Source : The Economist. Science and technology
Manoeuvring satellites Air braking
A
spacecraft’s solar panels can serve double-duty as sails
Manoeuvring a satellite in orbit usually
requires thrusters. Sometimes the thrust is provided by a fuel-burning rocket
motor. Sometimes it comes from electrically heated gas. Both methods, though,
add weight in the form of propellant, thus reducing launch payload. They also
involve parts that may fail. And eventually they run out of juice. Moreover,
satellites carrying an energetic fuel like hydrazine must undergo special tests
to be certified as safe for inclusion in a launch. Other ways of manoeuvring
spacecraft would thus be welcome. And two, in particular, are now being
developed.
The first takes advantage of errant air
molecules that have wandered into space from Earth’s atmosphere. In orbits near
to Earth, where these molecules are most abundant, the resistance they provide
is such that a satellite with a small forward-facing surface area will slowly
gain on another launched at the same speed with a larger such area. For this
effect to be useful, engineers have calculated that a satellite needs to be
able to enlarge or shrink its forward-facing area on demand by a factor of
about nine. If it can do that, then the method of “differential drag” becomes a
practical way of manoeuvring satellites relative to one another. And
serendipitously, that factor of nine has proved reasonably easy to arrange.
The serendipity is the result of satellites
needing solar cells to power their electronics. These cells are usually fixed
to panels that, once a satellite is in orbit, unfold into wing-like structures
much bigger than the spacecraft’s body itself. If a satellite is oriented so
that its panels are facing in the direction of travel it will, over time, slow
down. If it then rotates so that the panels are parallel with that direction,
the braking will ease. A satellite operator in San Francisco, called Planet,
says that it was the first organisation to manoeuvre operational craft in this
way, back in 2013. The test was so successful that the firm now flies 120
Earth-imaging satellites which manoeuvre solely by differential drag. A mere 20
of Planet’s satellites still use thrusters.
The reason firms like Planet need to manoeuvre
satellites in the first place is that the cheapest way to launch them is in
groups taken up by a single rocket. This means they enter orbit as a cluster.
But jobs like Earth-watching and relaying telecommunications require such
groups of satellites to be spread out, for maximum coverage. Spire, another
satellite operator based in San Francisco, says that differential drag takes
only a few weeks to spread a cluster sufficiently to eliminate unnecessary
overlaps. The 72 satellites Spire has in orbit at the moment manoeuvre
exclusively by differential drag.
The actual process of manoeuvring involves
reorienting the satellite. That, in turn, requires torque. Satellites generate
this torque using a spinning reaction wheel and an electromagnet that interacts
with Earth’s magnetic field. The technology is now precise enough to imagine
using differential drag to permit satellites to rendezvous, according to Pini
Gurfil of Technion University, in Israel. Dr Gurfil points to impressively
close approaches between the small CubeSats that are part of a test project
called qb50, which is led by the von Karman Institute for Fluid Dynamics, in
Belgium.
Differential drag is not a perfect answer to
manoeuvring in space. Above an altitude of about 650km, air molecules are too
rare for the technique to be feasible, so it works only in the lowest of
low-Earth orbits. It also takes a fair amount of time to execute. So, for
example, if there is a war, satellites that rely on differential drag will be
more vulnerable to attack than those with thrusters.
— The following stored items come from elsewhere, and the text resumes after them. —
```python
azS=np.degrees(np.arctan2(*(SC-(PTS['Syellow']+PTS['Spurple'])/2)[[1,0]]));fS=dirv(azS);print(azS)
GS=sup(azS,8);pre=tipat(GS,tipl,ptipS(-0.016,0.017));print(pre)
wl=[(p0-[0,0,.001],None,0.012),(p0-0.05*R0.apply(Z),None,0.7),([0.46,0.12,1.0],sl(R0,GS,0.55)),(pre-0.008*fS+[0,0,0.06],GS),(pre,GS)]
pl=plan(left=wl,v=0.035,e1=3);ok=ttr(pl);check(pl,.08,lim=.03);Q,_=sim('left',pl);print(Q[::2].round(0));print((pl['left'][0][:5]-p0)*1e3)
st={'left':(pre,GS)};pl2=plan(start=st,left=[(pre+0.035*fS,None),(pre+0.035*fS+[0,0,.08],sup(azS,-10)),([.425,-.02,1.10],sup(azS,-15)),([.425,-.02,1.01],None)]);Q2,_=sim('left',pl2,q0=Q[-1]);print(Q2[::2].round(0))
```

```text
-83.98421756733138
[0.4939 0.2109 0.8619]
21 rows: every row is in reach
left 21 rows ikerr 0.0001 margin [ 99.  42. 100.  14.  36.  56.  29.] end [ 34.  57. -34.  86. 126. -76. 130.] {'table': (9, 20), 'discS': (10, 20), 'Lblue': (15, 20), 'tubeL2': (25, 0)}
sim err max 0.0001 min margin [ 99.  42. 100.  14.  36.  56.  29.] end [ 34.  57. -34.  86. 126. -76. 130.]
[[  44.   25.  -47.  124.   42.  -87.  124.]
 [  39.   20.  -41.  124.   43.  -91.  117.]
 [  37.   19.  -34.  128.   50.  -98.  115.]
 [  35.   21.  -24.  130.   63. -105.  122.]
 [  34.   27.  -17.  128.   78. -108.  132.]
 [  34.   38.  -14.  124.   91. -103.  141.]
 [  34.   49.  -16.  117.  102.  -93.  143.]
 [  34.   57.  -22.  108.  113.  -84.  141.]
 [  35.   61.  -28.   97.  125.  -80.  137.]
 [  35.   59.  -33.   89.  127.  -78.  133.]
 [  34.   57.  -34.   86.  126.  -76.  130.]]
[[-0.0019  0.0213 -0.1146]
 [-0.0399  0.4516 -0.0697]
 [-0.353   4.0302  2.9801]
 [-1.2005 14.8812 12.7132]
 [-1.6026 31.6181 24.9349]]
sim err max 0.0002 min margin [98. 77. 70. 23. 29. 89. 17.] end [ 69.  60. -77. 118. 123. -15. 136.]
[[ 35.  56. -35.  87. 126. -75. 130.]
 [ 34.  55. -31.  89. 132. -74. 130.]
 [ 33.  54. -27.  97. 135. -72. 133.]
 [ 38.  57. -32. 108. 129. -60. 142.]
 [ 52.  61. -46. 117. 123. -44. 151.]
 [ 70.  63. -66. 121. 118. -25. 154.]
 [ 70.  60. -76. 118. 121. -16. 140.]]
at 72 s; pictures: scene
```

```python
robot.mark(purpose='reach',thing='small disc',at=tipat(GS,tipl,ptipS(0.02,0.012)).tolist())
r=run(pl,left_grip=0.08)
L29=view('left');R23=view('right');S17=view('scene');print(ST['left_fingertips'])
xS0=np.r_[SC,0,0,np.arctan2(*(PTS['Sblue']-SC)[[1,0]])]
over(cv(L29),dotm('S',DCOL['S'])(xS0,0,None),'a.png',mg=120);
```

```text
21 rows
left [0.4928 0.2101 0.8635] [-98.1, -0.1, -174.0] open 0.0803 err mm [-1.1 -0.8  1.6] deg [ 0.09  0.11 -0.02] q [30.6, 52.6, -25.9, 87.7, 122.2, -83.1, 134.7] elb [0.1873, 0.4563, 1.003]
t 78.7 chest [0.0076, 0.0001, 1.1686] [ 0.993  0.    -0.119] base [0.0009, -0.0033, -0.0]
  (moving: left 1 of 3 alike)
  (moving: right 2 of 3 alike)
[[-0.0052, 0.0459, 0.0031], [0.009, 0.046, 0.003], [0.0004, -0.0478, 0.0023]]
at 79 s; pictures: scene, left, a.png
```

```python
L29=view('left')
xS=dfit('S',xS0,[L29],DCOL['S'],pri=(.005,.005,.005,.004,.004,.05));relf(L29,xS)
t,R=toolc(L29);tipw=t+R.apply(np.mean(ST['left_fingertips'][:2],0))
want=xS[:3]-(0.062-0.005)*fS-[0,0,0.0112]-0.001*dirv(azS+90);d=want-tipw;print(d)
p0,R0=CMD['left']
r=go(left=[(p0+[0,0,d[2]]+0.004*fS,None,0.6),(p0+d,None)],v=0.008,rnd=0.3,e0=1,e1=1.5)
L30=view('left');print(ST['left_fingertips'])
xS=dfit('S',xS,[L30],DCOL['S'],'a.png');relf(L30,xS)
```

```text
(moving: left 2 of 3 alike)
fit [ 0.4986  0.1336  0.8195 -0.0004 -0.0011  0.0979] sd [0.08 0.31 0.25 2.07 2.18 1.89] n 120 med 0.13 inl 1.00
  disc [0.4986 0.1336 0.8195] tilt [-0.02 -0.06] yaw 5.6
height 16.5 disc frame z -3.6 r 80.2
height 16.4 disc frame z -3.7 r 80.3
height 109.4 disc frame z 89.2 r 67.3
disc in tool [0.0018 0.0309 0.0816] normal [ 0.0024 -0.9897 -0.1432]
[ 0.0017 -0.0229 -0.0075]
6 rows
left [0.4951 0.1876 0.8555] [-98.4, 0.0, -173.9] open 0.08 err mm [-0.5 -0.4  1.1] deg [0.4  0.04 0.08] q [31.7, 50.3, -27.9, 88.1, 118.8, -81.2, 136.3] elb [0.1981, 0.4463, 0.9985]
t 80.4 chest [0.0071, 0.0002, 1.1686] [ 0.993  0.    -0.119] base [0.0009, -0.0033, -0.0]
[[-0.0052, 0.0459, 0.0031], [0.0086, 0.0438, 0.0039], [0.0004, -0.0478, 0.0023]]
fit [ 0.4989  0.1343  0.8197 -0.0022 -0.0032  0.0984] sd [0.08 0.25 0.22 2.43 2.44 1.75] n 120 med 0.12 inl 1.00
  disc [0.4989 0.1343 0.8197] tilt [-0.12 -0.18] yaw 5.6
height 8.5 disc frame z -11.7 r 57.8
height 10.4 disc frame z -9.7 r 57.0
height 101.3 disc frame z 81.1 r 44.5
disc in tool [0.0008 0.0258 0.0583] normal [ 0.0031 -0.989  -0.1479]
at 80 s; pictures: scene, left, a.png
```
In addition, changing the level of drag adjusts
only the rate of deceleration, and therefore of descent. The technique cannot
be used to lift a spacecraft into a higher orbit. But a second thrusterless
technique can manage this trick, too. It involves using the solar panels as
light sails.
Light exerts pressure. That pressure can be
employed in the same way as the pressure of the wind on Earth, to drive and
manoeuvre a craft. Orient a satellite so that its solar panels are hit by the
maximum possible amount of light in the part of its orbit when it is receding
from the sun, and the minimum amount when it is approaching it, and the
spacecraft will gain speed, and therefore altitude.
For a CubeSat smaller than a shoebox, with solar
panels the size of two old-fashioned record-album sleeves, harnessing sunlight
in this way should lift its orbit by several dozen metres a day, according to
Dr Gurfil. Not a huge amount. But enough, for example, to dodge a potential
collision with a piece of space debris—of which there is an increasing amount
in orbit.
Technion will try this idea out soon. It
expects, in what Dr Gurfil claims will be a first, to launch three test
satellites in about six months’ time. The mission is named samson. With luck,
the temple will not come crashing down around it.